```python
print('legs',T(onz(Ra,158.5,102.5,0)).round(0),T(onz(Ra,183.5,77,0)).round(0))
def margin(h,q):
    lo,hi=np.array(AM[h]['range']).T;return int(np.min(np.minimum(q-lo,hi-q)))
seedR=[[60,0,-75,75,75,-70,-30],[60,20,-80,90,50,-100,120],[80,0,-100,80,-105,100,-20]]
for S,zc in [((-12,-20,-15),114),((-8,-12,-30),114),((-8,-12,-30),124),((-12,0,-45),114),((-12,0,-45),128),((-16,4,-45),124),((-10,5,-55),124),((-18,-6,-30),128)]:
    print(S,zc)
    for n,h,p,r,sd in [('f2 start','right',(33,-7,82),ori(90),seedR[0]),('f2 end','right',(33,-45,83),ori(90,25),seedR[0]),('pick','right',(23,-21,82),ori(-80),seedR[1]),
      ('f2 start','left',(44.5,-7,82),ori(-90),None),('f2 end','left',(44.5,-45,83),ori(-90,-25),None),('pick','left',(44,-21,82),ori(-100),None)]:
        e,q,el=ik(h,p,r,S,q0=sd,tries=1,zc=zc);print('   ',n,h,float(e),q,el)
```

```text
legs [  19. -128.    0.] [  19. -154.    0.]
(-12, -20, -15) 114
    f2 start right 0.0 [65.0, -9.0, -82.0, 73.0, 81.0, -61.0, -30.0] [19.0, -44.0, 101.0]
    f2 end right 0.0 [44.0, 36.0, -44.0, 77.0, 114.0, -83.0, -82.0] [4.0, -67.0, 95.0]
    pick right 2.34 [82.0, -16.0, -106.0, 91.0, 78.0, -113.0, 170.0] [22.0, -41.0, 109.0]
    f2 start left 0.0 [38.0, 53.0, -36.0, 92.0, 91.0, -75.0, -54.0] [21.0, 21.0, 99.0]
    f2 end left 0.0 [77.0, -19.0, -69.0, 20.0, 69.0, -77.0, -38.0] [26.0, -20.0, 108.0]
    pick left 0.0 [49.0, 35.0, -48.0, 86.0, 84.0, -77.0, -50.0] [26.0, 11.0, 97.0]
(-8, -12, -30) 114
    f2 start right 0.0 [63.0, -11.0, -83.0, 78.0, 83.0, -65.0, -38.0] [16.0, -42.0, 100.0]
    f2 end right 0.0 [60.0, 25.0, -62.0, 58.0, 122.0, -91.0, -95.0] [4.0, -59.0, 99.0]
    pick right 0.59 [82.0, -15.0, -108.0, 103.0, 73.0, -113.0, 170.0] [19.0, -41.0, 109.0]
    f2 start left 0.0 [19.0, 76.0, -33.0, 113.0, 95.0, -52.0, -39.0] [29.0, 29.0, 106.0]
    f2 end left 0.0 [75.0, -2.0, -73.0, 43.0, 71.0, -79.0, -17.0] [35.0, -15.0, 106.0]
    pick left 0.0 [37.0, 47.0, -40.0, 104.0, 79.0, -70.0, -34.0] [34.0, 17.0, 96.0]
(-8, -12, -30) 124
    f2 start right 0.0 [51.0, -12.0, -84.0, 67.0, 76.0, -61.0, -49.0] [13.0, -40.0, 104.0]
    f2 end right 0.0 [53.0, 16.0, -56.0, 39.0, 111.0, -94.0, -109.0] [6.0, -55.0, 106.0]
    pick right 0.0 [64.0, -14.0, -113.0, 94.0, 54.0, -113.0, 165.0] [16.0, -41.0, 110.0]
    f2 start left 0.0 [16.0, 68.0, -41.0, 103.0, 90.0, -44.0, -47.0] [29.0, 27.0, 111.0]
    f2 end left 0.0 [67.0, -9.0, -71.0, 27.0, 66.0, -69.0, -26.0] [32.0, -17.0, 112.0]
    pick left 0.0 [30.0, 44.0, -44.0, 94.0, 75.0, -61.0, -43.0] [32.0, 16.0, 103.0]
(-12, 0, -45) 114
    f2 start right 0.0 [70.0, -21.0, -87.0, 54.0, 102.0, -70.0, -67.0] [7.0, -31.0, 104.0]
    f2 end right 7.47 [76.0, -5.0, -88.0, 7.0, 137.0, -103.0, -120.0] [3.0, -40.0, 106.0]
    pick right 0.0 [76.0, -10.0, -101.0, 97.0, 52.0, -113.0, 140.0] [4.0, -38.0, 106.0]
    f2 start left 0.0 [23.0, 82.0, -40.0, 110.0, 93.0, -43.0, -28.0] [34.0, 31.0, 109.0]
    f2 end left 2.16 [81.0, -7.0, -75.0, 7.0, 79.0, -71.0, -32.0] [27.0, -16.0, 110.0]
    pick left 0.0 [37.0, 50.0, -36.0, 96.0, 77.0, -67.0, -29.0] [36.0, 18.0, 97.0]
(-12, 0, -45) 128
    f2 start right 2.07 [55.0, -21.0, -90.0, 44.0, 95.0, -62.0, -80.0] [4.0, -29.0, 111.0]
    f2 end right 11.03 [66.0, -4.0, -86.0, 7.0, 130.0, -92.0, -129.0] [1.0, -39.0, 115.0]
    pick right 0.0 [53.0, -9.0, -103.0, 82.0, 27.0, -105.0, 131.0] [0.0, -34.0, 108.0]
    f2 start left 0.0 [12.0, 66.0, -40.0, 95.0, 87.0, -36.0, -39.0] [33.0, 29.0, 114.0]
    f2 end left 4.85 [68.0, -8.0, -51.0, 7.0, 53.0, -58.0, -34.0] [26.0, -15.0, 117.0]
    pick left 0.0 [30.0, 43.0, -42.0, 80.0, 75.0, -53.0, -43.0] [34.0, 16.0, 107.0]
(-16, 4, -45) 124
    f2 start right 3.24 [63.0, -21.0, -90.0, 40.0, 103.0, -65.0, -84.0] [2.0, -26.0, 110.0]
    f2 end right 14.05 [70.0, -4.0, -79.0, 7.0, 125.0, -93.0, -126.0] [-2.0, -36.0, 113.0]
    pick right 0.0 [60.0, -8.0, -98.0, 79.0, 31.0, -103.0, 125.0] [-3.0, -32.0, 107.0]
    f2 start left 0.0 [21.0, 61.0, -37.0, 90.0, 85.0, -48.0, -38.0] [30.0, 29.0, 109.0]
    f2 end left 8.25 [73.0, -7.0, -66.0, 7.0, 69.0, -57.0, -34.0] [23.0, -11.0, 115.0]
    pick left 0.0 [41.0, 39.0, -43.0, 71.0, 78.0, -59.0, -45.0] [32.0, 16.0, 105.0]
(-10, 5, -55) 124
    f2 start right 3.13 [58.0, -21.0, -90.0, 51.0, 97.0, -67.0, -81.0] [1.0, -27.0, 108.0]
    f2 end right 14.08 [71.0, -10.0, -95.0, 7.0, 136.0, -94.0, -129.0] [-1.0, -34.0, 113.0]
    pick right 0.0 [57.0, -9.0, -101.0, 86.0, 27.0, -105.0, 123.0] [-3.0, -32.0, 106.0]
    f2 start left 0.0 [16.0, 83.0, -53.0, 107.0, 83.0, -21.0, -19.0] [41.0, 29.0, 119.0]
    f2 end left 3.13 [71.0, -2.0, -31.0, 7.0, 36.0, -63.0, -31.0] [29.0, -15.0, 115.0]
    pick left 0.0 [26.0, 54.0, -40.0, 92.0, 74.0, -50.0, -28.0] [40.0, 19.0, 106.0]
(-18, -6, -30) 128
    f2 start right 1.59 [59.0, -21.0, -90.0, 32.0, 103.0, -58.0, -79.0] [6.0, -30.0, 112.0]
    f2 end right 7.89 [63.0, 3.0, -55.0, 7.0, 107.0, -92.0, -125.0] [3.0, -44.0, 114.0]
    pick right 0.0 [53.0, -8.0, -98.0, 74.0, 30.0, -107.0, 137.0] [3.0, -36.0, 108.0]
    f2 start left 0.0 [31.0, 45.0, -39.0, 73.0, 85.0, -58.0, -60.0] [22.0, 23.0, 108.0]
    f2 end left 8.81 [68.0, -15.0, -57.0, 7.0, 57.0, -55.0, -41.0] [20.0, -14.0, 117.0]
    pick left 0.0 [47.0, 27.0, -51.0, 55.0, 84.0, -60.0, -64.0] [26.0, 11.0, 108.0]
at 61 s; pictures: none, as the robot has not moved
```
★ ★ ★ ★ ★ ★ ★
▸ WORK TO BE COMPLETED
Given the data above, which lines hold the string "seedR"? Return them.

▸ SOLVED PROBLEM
seedR=[[60,0,-75,75,75,-70,-30],[60,20,-80,90,50,-100,120],[80,0,-100,80,-105,100,-20]]
    for n,h,p,r,sd in [('f2 start','right',(33,-7,82),ori(90),seedR[0]),('f2 end','right',(33,-45,83),ori(90,25),seedR[0]),('pick','right',(23,-21,82),ori(-80),seedR[1]),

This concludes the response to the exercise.